The stereotypical Yankee farmer is a kind of cultural cousin to the bricoleur: solving problems with ingenuity and reuse, building what’s needed from what’s nearby. It’s a mindset shaped not by abstract calculation but by practical imagination and constraint.

Law of the Pick-Mattock

In trail tending, it’s best to have at least one versatile tool. The pick-mattock—part pick that can be used for prying rock and breaking up hard-packed soil, part mattock for digging and grubbing—is one such tool. It’s not precise, but it’s adaptable. While the engineer reaches for the exact tool calibrated for a single task, the bricoleur reaches for the pick-mattock: a tool of possibility.

The pick-mattock doesn’t dictate a singular use; it invites improvisation.
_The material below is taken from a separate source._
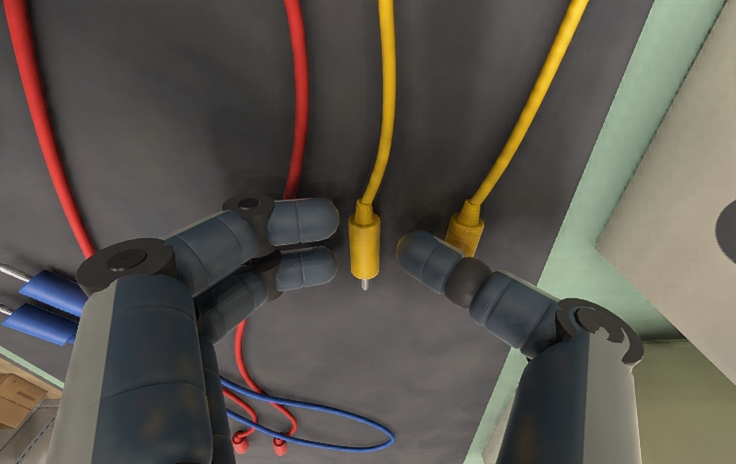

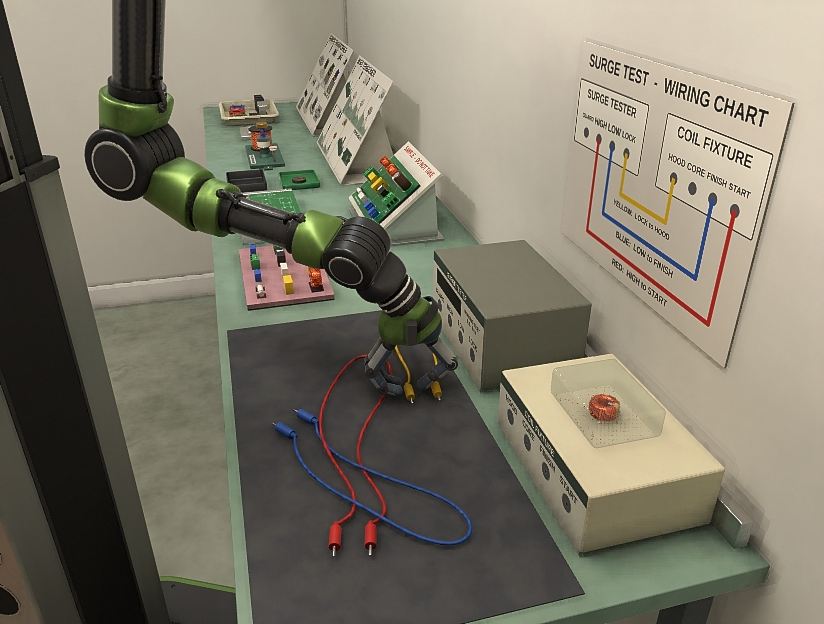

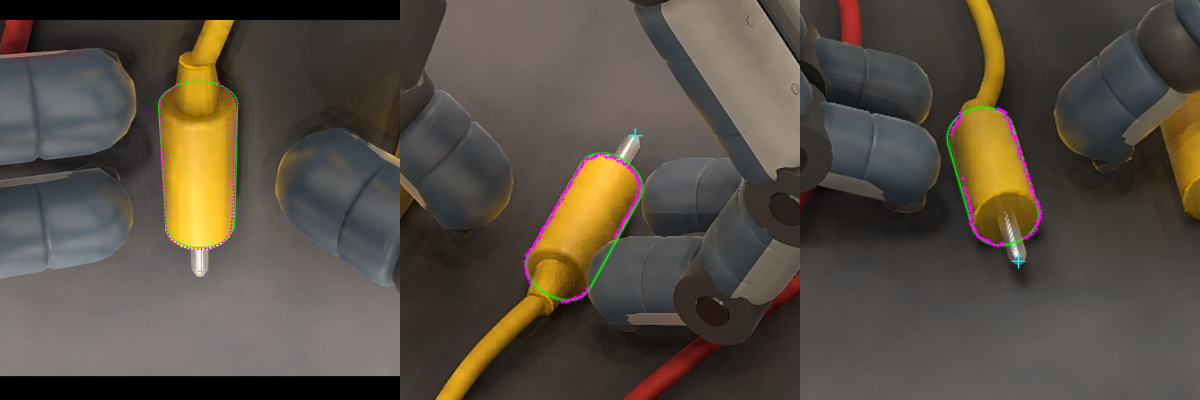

In contrast to the law of the hammer, which reduces all problems to one kind of solution, the law of the pick-mattock embraces the creative potential of what’s at hand—even when it’s heavy, blunt, or uneven. It’s not the tool that defines the task, but the task that reveals how the tool might serve.

Of course, there are times when we need specialized tools and precise engineering. The law of the pick-mattock doesn’t exclude the use of hammers, rock bars, grip hoists—or even rock drills. It’s always a matter of balance: knowing when to improvise, when to standardize, and when to observe before acting. I would argue that the best engineers develop the quality of being experienced beginners.

Looking Ahead

White Mountain trails are in crisis. Use is rising, storms are harsher, and the public systems once tasked with caring for trails are themselves eroding—funding cut, staff reduced. Increasingly, work is carried out by nonprofits and volunteers, piecing together financial and volunteer resources as they can. In this shifting landscape, we need not just plans and precision, but improvisation. We need more bricoleurs—more Yankee farmers—making do with what’s at hand, guided by care, memory, and ingenuity.